SARS-CoV-2 Mutations: Study Shows Human Host Proteins APOBEC Is Causing SARS-CoV-2 To Mutate But Novel Coronavirus Evolves To Survive
: University Of Bath and University Of Edinburgh scientists investigating the evolution of the SARS-CoV-2 coronavirus that causes COVID-19 say that its mutation seems to be directed by human proteins that degrade it, but natural selection of the virus enables it to bounce back. The findings could help in the design of vaccines against the virus.
The research findings are published in the journal: Molecular Biology And Evolution. https://academic.oup.com/mbe/article/doi/10.1093/molbev/msaa188/5873882
Typically all organisms mutate. Humans are for example born with between 10 and 100 new mutations in their DNA. Mutation is usually a random process often owing to mistakes made when DNA is copied. Recent work from researchers at the Universities of Bath and Edinburgh, suggests that in the case of SARS-CoV-2, mutation may well not be a random process and that instead humans are mutating it, as part of a defense mechanism to degrade the virus.

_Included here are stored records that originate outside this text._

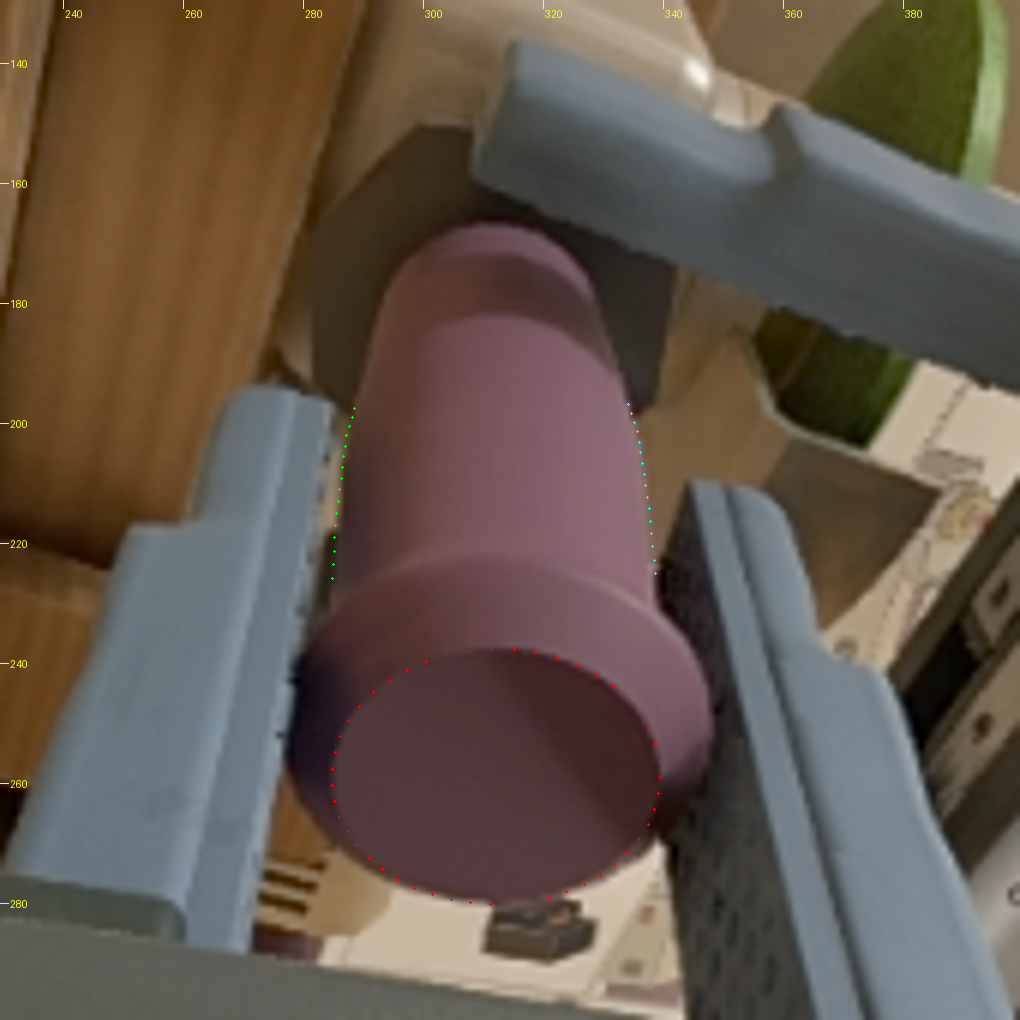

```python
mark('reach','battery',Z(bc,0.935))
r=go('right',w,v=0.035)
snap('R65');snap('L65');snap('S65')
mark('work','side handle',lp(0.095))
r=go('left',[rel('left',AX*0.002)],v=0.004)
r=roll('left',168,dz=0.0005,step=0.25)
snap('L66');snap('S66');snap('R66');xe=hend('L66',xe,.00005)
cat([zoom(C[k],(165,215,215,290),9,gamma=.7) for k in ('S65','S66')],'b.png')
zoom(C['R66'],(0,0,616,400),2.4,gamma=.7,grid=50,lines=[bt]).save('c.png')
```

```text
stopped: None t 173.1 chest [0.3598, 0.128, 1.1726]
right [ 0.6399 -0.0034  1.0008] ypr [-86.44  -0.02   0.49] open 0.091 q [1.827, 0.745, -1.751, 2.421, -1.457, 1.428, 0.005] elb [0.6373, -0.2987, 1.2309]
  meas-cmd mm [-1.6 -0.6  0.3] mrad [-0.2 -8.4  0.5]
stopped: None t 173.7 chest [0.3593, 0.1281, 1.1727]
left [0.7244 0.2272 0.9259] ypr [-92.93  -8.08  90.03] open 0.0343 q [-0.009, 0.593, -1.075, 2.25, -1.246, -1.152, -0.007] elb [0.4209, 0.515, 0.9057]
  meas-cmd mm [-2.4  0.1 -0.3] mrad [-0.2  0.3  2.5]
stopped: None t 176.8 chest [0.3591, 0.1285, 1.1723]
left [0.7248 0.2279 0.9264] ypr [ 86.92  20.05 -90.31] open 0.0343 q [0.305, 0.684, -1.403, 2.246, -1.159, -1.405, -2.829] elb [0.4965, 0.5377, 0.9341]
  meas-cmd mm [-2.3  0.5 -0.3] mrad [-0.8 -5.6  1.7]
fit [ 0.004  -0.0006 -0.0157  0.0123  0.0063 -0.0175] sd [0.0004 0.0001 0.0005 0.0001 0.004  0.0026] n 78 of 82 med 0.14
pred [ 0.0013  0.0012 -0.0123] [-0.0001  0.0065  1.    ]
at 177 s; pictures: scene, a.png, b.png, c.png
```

The research team looked at over 15,000 virus genomes from all of the sequencing efforts around the world and identified over 6000 mutations. They looked at how much each of the four letters that make up the virus' genetic code (A, C, U and G) were mutating and discovered that the virus had a very high rate of mutations generating U residues.
Professor Dr Laurence Hurst, Director of the Milner Centre for Evolution at the University of Bath and senior author of the study told Thailand Medical news, "I have looked at mutational profiles for many organisms and they all show some sort of bias, but I've never seen one as strong and strange as this."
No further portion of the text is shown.